Darío Pignata - San Justo (Enviados Especiales)
“Papá, le hicieron una nota al ‘Chino’ Maidana y salió en los diarios, ya te los compré”. Eso le dijo uno de sus seis hijos, en San Justo, a Ricardo Ferreiro, que pasó por el kiosco y compró el domingo Mirador Provincial que llega con el Clarín y El Litoral.
En una sencilla y cálida vivienda, al costado nomás de la Ruta 11 entrando a San Justo, vive donde Ricardo Ferreiro junto a su fiel compañera Silvia Perezlindo. —¿Qué es lo mejor que alguna vez le dijo el “Chino” con el paso de los años?
—Un día me dijo: “Ricardo, ustedes son los únicos que nunca me pidieron nada”.
En la punta de la mesa, Silvia, se mete por primera vez en la charla: “Nosotros lo hicimos de acá”, dice y se golpea el corazón. Claro que antes de esa frase, hay una historia que merece ser contada.
“Fue un festival de boxeo en la ciudad de Calchaquí y el chico boxeó muy bien. Tenía 15 años ya cumplidos, yo era árbitro de boxeo y fue en un club con una cartelera de cinco o seis peleas de tres rounds que llamábamos dos por uno (dos minutos de pelea y uno de descanso). Lo conocí arriba del ring. Cuando termina su pelea, yo estoy parado atrás de la mesa de las autoridades y el chico pasa a retirar la licencia de boxeador, como se estila. Ahí, le pregunto, ‘¿nene quién te entrena?’ y él me dice ‘nadie’. ‘¿Seguro que nadie?’”, le repregunto y me dice lo mismo.
Al toque, Ferreiro le preguntó a Maidana cómo entrenaba: “Tengo en mi casa, en el campo en Margarita, una bolsa colgada para pegarle y un par de guantines de jeans, que están hechos con la tela recortada de los pantalones vaqueros. Salgo a correr por el campo, acá en Margarita y a veces voy a Vera donde vive una de mis hermanas”, le explicó el “Chino”.
El “descubridor” sigue hilvanando la historia. “Le pregunté si le gustaría entrenar para ser boxeador.

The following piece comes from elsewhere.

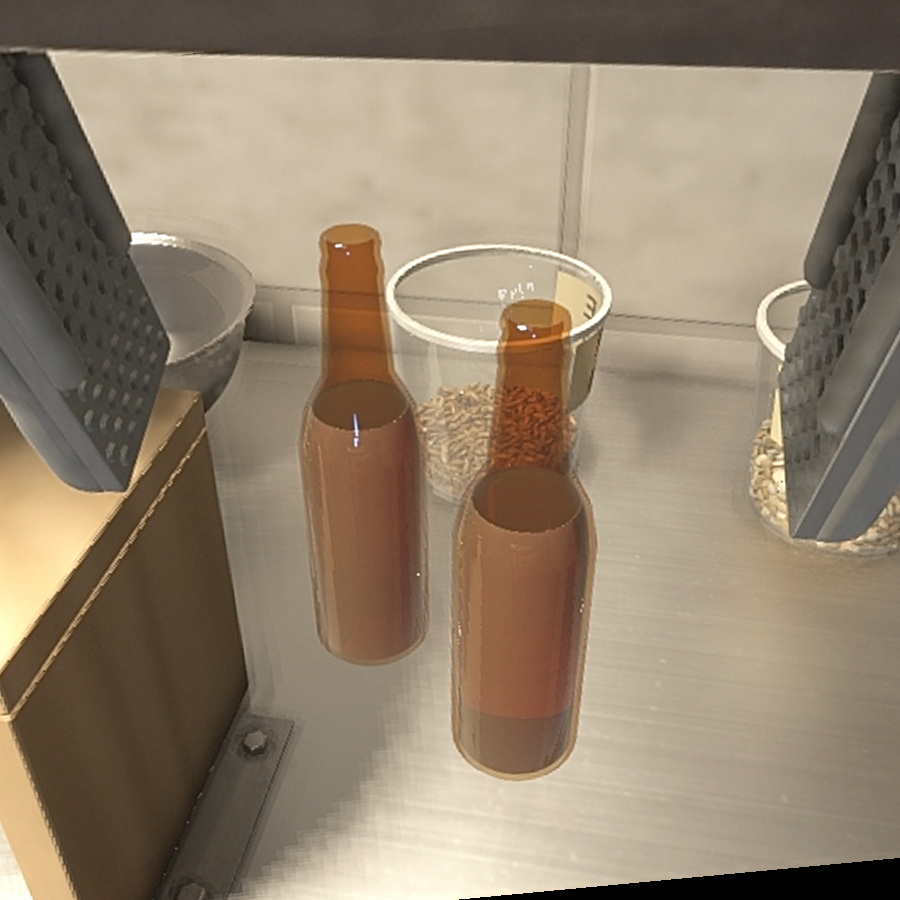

Me dijo que sí, pero yo sabía que tenía que hablar con sus padres porque era menor de edad. Esa vez, después del festival en Calchaquí, llegué a Colonia Mascías a las 3.20 de la madrugada. La desperté a Silvia, mi mujer, y le dije: “Mañana nos levantamos y nos vamos a buscar un pibe a Margarita”.
—¿Qué le vio esa noche en Calchaquí a un pibe de 15 años para creer en él?
—Lo vi bien parado y con las manos bien de punta, peleó como si supiera y eso que nadie le había enseñado nada. Estaba todo por hacerse, pero el instinto me marcó que ese pibe sería distinto.
—¿Qué le dijeron en la casa cuando lo fue a buscar a Margarita?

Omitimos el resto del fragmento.